Tucumã Pataxó foi o segundo indígena a falar. E definiu assim o Bem Viver, principal mote do encontro no Parque Lage:

“O Bem Viver é aprender a viver com nossos mais velhos. E a respeitá-los. Eles são livros vivos”, disse.

O socioambientalista e ativista ambiental Thiago Ávila foi o próximo palestrante. De pés descalços, calças enroladas até as canelas, sorriso eterno no rosto, o jovem Thiago, de 35 anos, apresenta-se como um socioambientalista e fala sobre desigualdade, sobre o sistema opressor, sobre trabalho explorado e degradação ambiental.

“A sociedade que explora e oprime é a mesma que causa destruição da natureza”, alerta ele.

Thiago é de Brasília, tem uma vida de luta contra a degradação ambiental e planeja construir o Poder Popular trilhando um caminho que ainda é recente para o Brasil, mas que já deu certo em alguns países, o mandato coletivo. Sumariamente, trata-se de uma forma de exercício de cargo eletivo legislativo, em que o representante se compromete a dividir o poder com um grupo de cidadãos.

Thiago conheceu o Bem Viver em 2016, na Bolívia, na posse do então presidente Evo Morales.

“É um caminho que nega a ideia de um desenvolvimento pintado de verde ou de rosa. É uma lógica contrária à forma de vida que explora a força de trabalho e a natureza, onde tudo é justificado pelo fundamento do desenvolvimento’, disse Thiago.

Já eu, fiz contato com o Bem Viver pela primeira vez através do livro de Alberto Acosta lançado no Brasil em 2016 pela Editora Elefante. Acosta é economista e foi Ministro no Equador e um dos responsáveis pelo plano de governo da Alianza País, partido encabeçado por Rafael Correa, que governou aquele país de 2007 a 2017. Acosta dirigiu os trabalhos da primeira Assembleia Constituinte do planeta que reconheceu direitos à Natureza. Ele tentou implantar no país o Bem Viver como instituição, mas não conseguiu. Distanciou-se de Correa, fazendo críticas dos desvios no processo que ajudara a instalar.

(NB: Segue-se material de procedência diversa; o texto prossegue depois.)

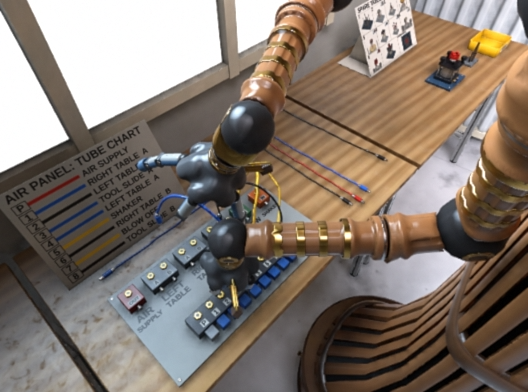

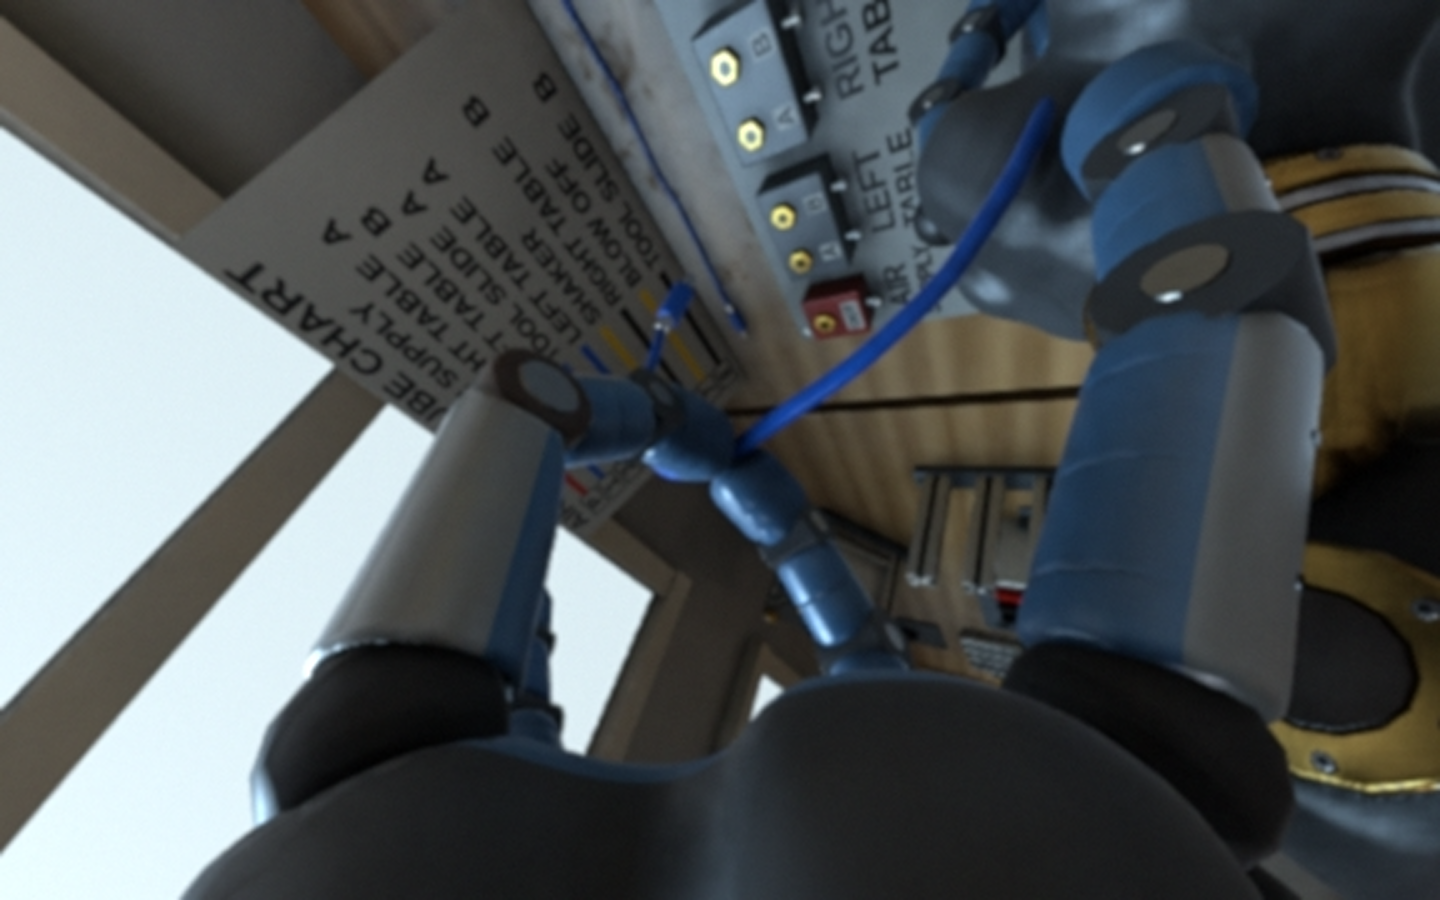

A leitura de “Bem Viver” é um mergulho num pouquinho de saúde. O conceito, que também pode ser chamado de movimento, retrata um mundo novo, ainda em construção, desenhado com outras formas de organização social e práticas políticas. A filosofia indígena é a essência do Bem Viver.

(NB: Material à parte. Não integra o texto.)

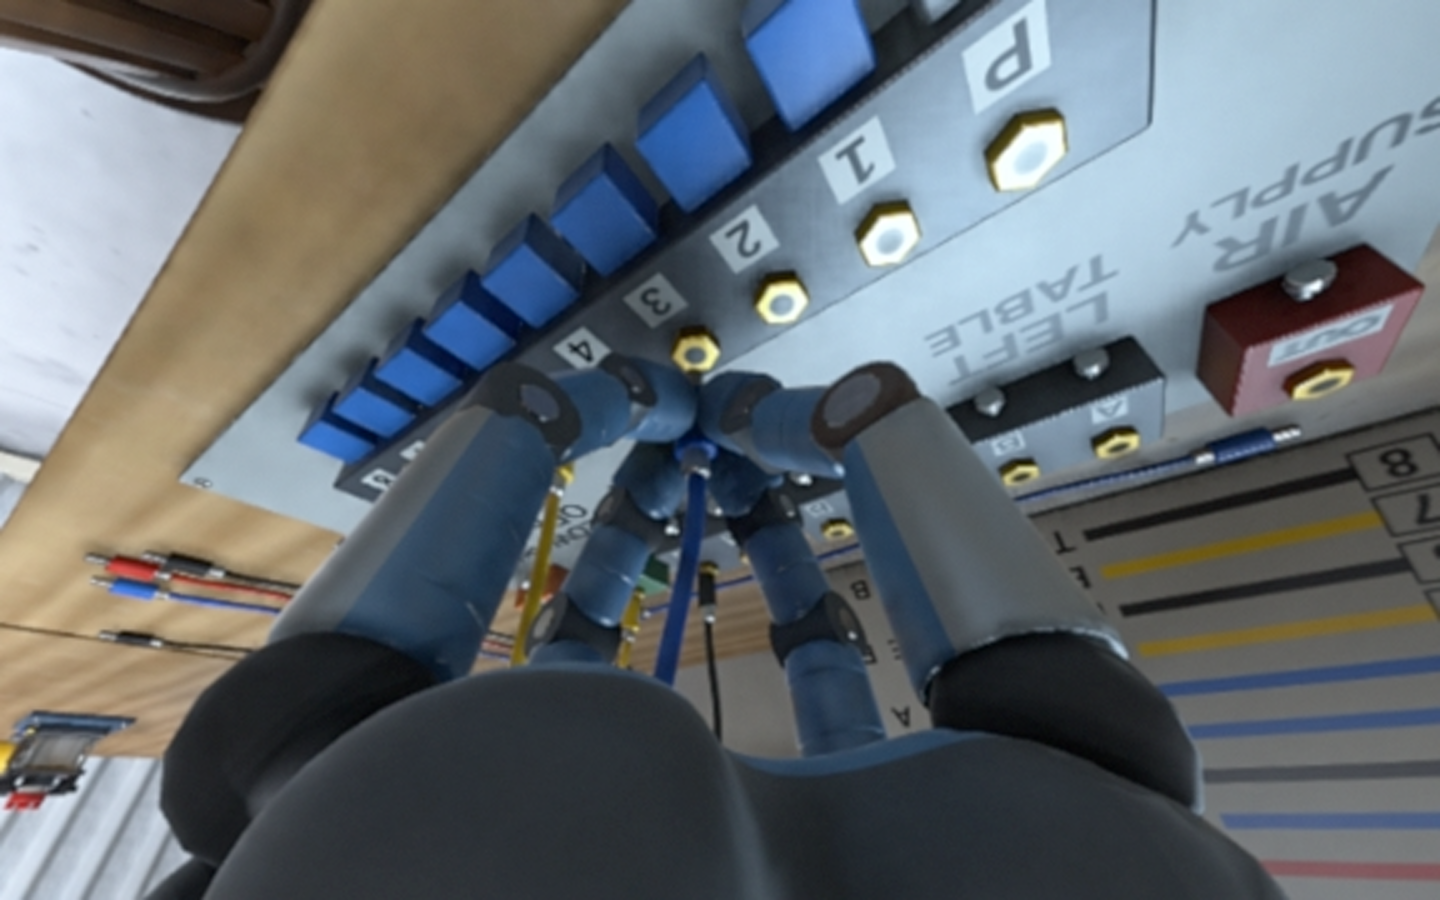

Seguem alguns pontos do livro que podem ajudar a entender melhor o conceito:

“Para obter essa transformação civilizatória (Bem Viver), é preciso inicialmente desmercantilizar a Pacha Mama ou Mãe Terra, como parte de um reencontro consciente com a Natureza. É um desafio especial para quem vive nas cidades – que se encontram, no mínimo, distantes da natureza. Os habitantes das cidades devem entender e assumir que a água, por exemplo, não vem dos supermercados ou da torneira”.

“A economia deve submter-se à ecologia. Por uma razão muito simples: a Natureza estabelece os limites e alcances da sustentabilidade e a capacidade de renovação que possuem os sistemas para autorenovar-se. Disso dependem as atividades produtivas. Ou seja: se se destrói a Natureza, destroem-se as bases da própria economia.”

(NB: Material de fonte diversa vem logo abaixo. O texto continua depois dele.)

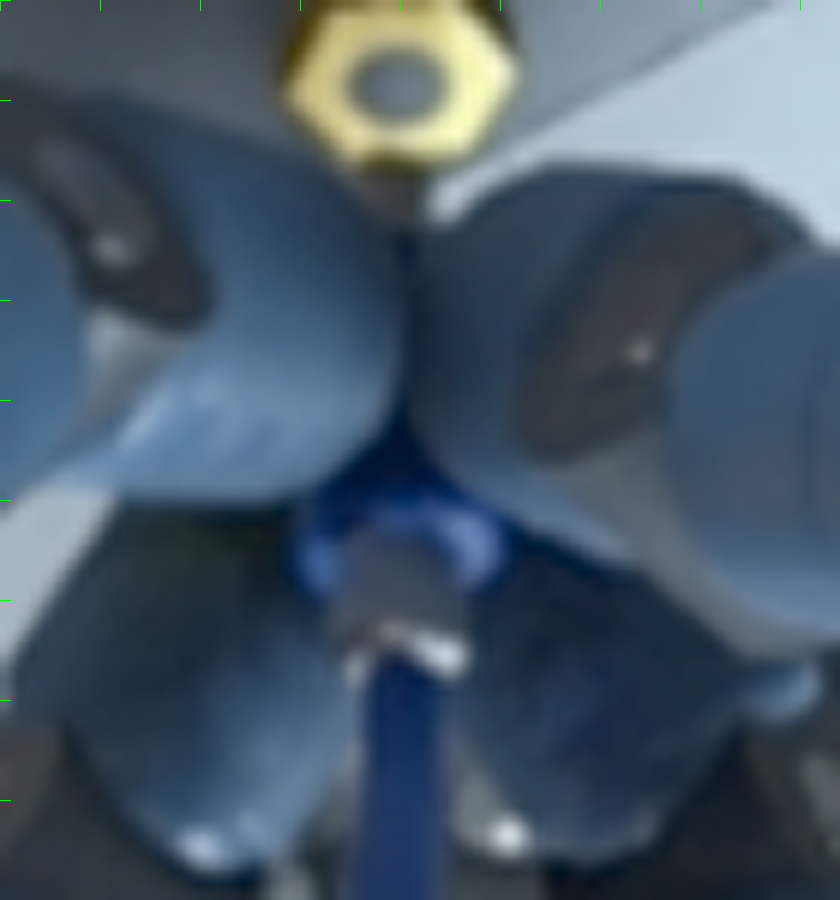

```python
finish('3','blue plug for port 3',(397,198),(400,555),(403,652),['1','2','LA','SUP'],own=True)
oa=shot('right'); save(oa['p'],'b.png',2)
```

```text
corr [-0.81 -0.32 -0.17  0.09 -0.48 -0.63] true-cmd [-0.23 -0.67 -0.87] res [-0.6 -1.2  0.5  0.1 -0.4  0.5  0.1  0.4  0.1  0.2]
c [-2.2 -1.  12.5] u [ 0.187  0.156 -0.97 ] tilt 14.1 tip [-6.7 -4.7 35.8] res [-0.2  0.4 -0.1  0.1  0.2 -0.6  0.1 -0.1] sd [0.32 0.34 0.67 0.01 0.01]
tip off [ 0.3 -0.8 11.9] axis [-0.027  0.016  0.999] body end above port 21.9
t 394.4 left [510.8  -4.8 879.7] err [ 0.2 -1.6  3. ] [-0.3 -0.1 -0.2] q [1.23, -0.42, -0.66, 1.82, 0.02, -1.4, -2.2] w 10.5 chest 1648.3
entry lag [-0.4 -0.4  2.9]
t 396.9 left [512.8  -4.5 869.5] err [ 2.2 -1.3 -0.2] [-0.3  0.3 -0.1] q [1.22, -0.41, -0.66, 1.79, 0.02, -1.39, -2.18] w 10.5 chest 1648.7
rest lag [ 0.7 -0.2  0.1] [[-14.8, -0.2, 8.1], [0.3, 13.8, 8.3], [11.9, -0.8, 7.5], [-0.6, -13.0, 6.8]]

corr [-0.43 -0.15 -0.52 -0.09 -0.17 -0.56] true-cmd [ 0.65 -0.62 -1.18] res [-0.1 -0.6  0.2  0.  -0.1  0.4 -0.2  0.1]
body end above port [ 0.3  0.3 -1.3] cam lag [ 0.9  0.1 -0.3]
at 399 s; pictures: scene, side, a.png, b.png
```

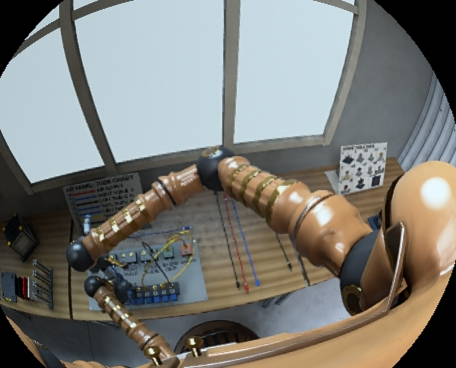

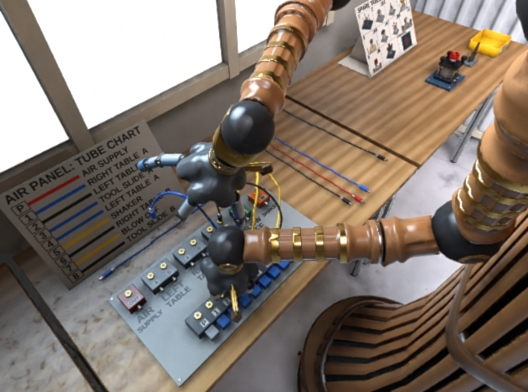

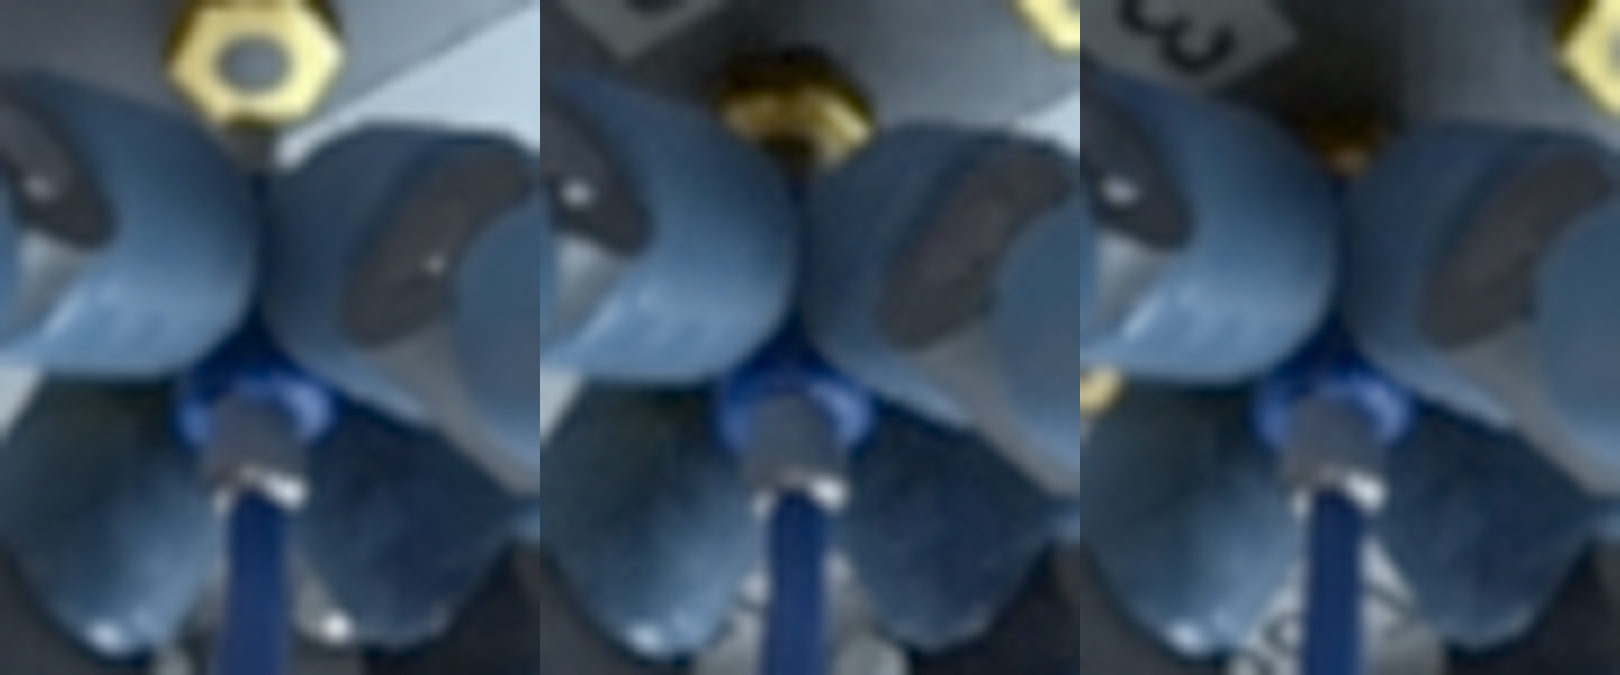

“Precisamos de um mundo reencantado com a vida, abrindo caminhos de diálogo e reencontro entre os seres humanos, enquanto indivíduos e comunidades, e de todos com a Natureza, entendendo que todos os seres humanos formamos parte da Natureza e que, no final das contas, somos Natureza”.

São pensamentos simples, no fim e ao cabo. Não simplórios, com querem os economistas e pensadores ortodoxos, para quem qualquer mudança precisa trazer em si a teoria do leopardismo: mudar para que tudo continue a mesma coisa.

O Festival Iris foi uma boa oportunidade para essas reflexões.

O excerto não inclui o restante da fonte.